According to the present disclosure, the sulfide solid electrolyte includes a sulfide compound complex composed of two or more sulfide compounds selected from among Li₆PS₅Cl, Li₆PS₅Br, Li₃PS₄and Li₇P₃S₁₁.
The sulfide compound complex may have a particle size of 0.5 to 10 μm, particularly D10 of 500 nm to 2 μm, D50 of 1 μm to 5 μm and D90 of 5 μm to 10 μm.
The sulfide solid electrolyte according to the present disclosure includes the sulfide compound complex the particles of which are uniform, thereby effectively reducing the interfacial resistance of the electrolyte.
Although the preferred embodiments of the present disclosure have been disclosed for illustrative purposes, those skilled in the art will appreciate that various modifications, additions and substitutions are possible, without departing from the scope and spirit of the disclosure as disclosed in the accompanying claims.

Claims

1. A method of manufacturing a sulfide solid electrolyte, comprising:

preparing a powder by dissolving lithium sulfide (Li₂S), a sulfur compound, a first lithium halide and a second lithium halide in an organic solvent and performing drying;

preparing a sulfide compound complex comprising two or more sulfide compounds by thermally treating the powder; and

pulverizing the sulfide compound complex.

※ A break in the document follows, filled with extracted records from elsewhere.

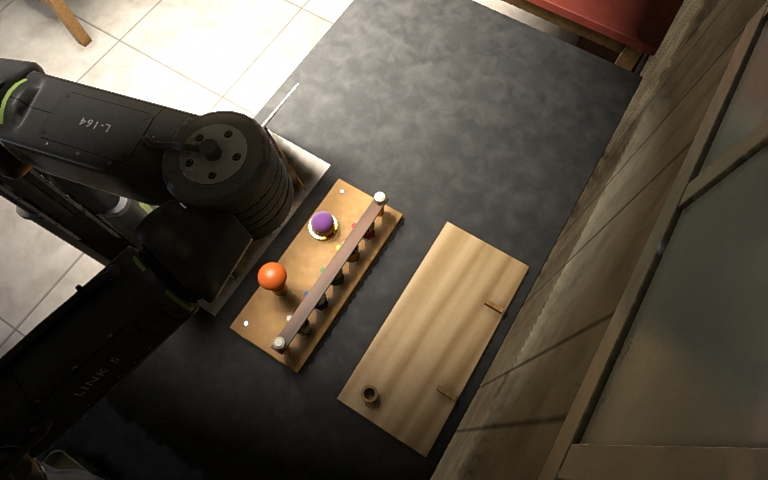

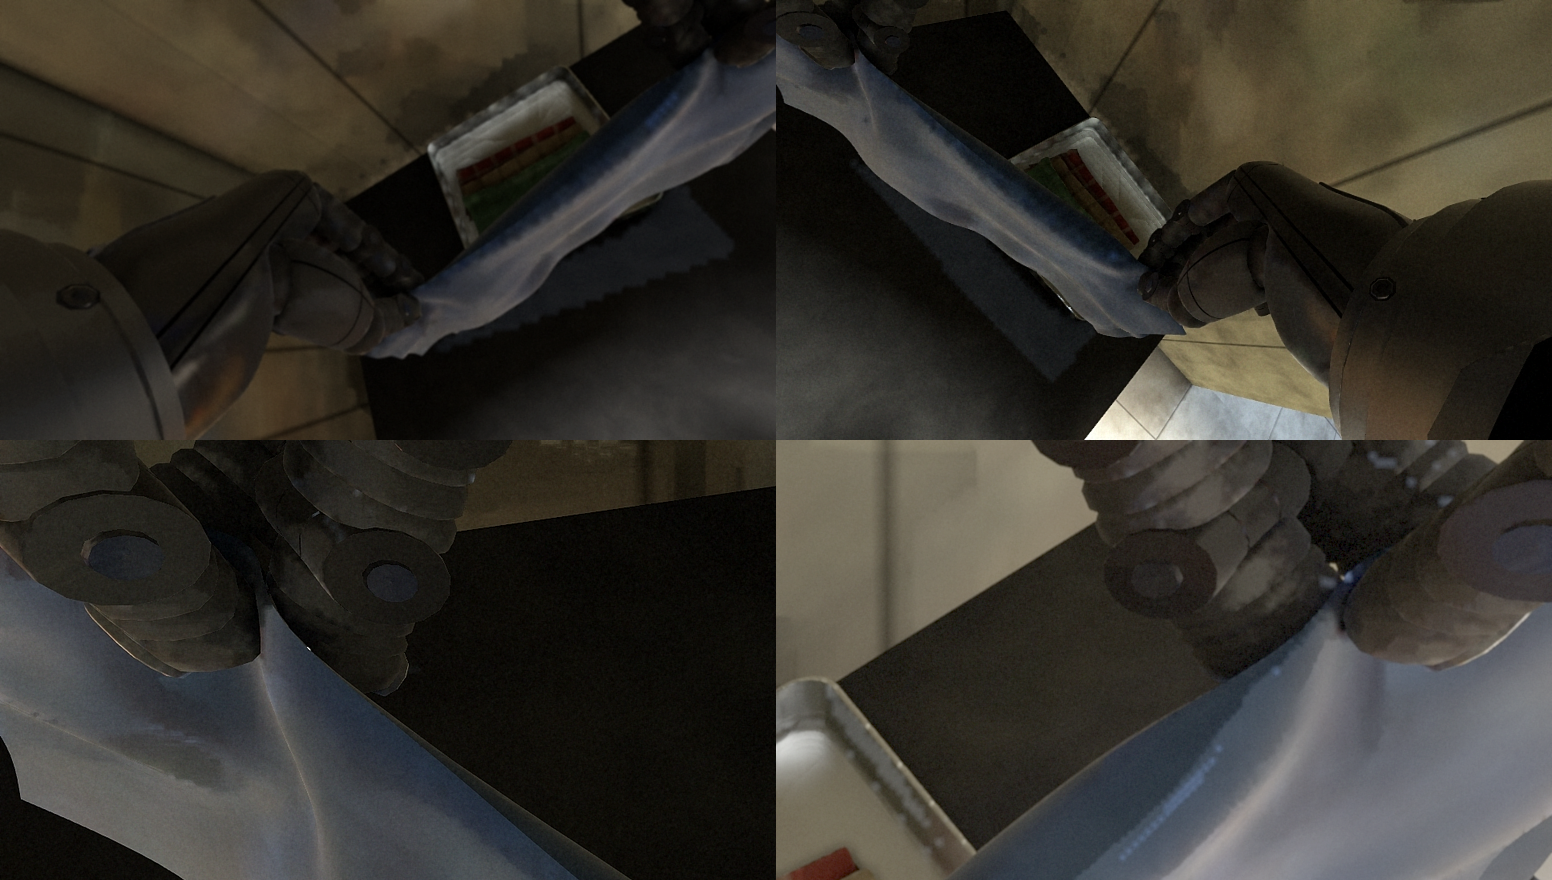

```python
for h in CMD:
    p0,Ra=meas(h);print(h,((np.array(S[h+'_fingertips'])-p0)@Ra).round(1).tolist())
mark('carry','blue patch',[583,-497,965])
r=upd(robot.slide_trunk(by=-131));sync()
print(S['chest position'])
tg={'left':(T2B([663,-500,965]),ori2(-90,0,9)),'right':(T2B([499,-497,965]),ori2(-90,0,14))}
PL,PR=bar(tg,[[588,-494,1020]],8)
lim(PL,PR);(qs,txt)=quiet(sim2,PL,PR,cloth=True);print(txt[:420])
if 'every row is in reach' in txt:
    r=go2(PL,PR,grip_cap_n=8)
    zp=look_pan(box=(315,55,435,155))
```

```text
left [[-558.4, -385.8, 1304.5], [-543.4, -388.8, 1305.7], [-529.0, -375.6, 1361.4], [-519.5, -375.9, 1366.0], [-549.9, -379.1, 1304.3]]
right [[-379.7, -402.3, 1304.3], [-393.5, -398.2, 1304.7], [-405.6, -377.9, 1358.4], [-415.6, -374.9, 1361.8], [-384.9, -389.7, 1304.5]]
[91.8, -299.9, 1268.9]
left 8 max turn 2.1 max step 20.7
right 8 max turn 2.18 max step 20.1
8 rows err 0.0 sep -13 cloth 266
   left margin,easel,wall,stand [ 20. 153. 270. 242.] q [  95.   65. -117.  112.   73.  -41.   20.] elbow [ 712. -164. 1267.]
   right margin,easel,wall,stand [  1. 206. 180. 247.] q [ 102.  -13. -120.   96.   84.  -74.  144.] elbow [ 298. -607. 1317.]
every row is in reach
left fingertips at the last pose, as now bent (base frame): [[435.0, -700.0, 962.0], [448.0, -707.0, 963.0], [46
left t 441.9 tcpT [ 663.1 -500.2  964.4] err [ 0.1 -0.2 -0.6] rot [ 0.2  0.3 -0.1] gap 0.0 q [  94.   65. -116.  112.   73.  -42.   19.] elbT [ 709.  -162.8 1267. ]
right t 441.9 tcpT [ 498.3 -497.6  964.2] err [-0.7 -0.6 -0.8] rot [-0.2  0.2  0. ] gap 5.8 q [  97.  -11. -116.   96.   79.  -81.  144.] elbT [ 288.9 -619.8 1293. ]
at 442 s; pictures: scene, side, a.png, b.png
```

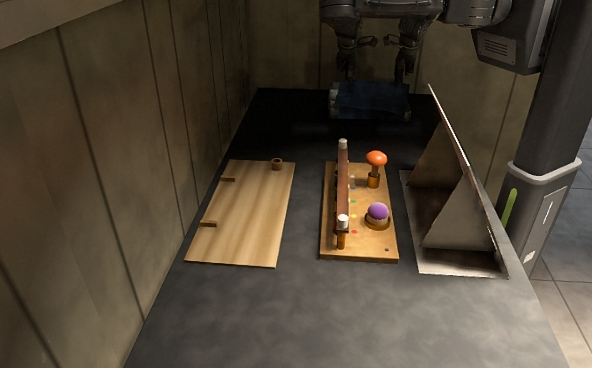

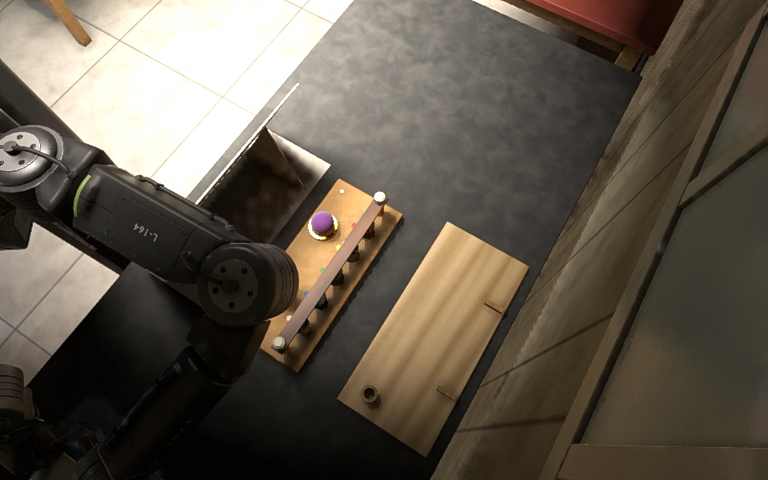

2. The method of claim 1, wherein the organic solvent comprises any one of dimethyl formamide (DMF) and tetrahydrofuran (THF).

3. The method of claim 1, wherein the sulfur compound comprises any one of silicon sulfide, phosphorus sulfide, germanium sulfide and boron sulfide.

4. The method of claim 1, wherein the first lithium halide and the second lithium halide have a composition of LiX (in which X comprises any one element of Cl, Br and I).

5. The method of claim 1, wherein the sulfide compound complex is a complex comprising two or more sulfide compounds having compositions of LPS(Li_xP_yS_z) and LPSX(Li_xP_yS_zX, in which X comprises any one element of Cl, Br and I).

6. The method of claim 5, wherein the sulfide compound complex is a complex of two or more selected from among Li₆PS₅Cl, Li₆PS₅Br, Li₃PS₄and Li₇P₃S₁₁.

7. The method of claim 1, wherein in the preparing the powder, a molar ratio of the lithium sulfide to the sulfur compound to the first lithium halide to the second lithium halide is 3:0.5:0.5:0.5, and

the organic solvent in which the lithium sulfide (Li₂S), the sulfur compound, the first lithium halide and the second lithium halide are dissolved is dried at 80 to 150° C.

8. The method of claim 1, wherein the thermally treating comprises treating the powder at a temperature of 300 to 500° C. for 5 to 24 hr.

9. A sulfide solid electrolyte, comprising a sulfide compound complex comprising two or more sulfide compounds selected from among Li₆PS₅Cl, Li₆PS₅Br, Li₃PS₄and Li₇P₃S₁₁.

10. The sulfide solid electrolyte of claim 9, wherein the sulfide compound complex has a particle size of 0.5 to 10 μm.